Los absidiolos se cubren mediante bóveda de cuarto de esfera y se comunican con la girola a través de arcos de medio punto. La girola está cubierta en cada uno de sus tramos por bóveda de crucería. Si la visión de los restos de la capilla mayor y la girola se nos había hecho pródiga en sensaciones, aún nos quedaba lo mejor. Salimos de la nave del templo y caminamos por el exterior del mismo en paralelo a ella camino de la cabecera de la iglesia que se encontraba vallado debido a la restauración que en ese momento estaba operativa.

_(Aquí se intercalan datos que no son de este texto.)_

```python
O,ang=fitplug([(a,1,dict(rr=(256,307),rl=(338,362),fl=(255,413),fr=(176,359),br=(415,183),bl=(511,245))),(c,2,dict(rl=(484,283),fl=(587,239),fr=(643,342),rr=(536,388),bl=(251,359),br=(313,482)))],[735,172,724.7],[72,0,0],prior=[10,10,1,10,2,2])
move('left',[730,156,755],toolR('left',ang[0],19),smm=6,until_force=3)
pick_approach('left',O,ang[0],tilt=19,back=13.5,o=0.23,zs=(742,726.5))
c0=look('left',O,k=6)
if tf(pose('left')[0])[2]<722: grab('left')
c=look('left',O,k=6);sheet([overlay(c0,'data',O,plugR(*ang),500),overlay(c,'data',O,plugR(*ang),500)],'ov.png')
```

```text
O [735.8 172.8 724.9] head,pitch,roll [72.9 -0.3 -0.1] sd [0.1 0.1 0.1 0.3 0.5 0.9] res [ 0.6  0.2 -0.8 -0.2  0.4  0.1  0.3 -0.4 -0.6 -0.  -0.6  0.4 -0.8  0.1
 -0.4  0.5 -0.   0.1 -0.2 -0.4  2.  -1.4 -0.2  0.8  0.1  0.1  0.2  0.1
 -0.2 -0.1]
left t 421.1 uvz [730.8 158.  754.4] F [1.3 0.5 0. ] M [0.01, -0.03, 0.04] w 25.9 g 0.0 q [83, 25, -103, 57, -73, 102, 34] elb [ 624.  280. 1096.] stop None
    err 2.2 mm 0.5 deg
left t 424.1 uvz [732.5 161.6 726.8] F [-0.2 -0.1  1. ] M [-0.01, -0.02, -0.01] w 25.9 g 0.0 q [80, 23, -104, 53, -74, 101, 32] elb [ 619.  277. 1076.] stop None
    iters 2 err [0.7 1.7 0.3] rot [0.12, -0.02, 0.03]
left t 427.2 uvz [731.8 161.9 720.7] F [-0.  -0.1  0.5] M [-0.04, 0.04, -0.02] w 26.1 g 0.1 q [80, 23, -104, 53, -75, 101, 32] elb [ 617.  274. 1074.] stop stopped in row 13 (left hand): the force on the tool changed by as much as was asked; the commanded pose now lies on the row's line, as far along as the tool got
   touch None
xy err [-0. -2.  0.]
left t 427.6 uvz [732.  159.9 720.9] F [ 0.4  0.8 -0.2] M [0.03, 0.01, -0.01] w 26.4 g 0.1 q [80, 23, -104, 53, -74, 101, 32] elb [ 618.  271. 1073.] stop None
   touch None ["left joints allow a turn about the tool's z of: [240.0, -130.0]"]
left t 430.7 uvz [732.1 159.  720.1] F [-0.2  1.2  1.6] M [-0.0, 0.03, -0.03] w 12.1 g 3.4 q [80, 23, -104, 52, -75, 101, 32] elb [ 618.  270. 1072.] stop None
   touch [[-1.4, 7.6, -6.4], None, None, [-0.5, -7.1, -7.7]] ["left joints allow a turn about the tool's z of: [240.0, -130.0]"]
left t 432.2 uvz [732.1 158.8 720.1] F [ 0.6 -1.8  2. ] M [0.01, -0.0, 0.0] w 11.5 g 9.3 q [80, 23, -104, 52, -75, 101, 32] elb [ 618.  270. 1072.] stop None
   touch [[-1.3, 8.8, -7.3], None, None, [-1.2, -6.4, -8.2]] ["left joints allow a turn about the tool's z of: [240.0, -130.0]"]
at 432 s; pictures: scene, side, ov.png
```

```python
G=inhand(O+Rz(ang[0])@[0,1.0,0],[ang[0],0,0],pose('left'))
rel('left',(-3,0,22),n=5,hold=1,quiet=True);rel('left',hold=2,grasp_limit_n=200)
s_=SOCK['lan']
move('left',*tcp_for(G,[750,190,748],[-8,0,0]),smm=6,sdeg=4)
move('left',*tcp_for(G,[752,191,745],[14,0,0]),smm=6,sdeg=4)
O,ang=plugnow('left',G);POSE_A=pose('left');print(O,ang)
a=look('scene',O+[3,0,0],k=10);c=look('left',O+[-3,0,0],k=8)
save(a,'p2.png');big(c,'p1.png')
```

Sin embargo, tuvimos la grandísima suerte de que en ese momento estaba entrando un camión por la zona vallada y nosotros, haciéndonos un poco los despistados, entramos detrás de él, lo que nos permitió disfrutar del conjunto de siete ÁBSIDIOLOS desde una cercanía digna de envidia. Al rato apareció el señor que nos había recibido para indicarnos que allí no podíamos estar, que debíamos salir fuera del recinto vallado. Nosotros, muy educadamente, le comentamos que no nos habíamos dado cuenta de la valla y que ya nos íbamos, eso sí, después de hacer multitud de fotos. Cuando el reloj marcaba algo más de las dos y media de la tarde enfilábamos camino hacia Gondomar.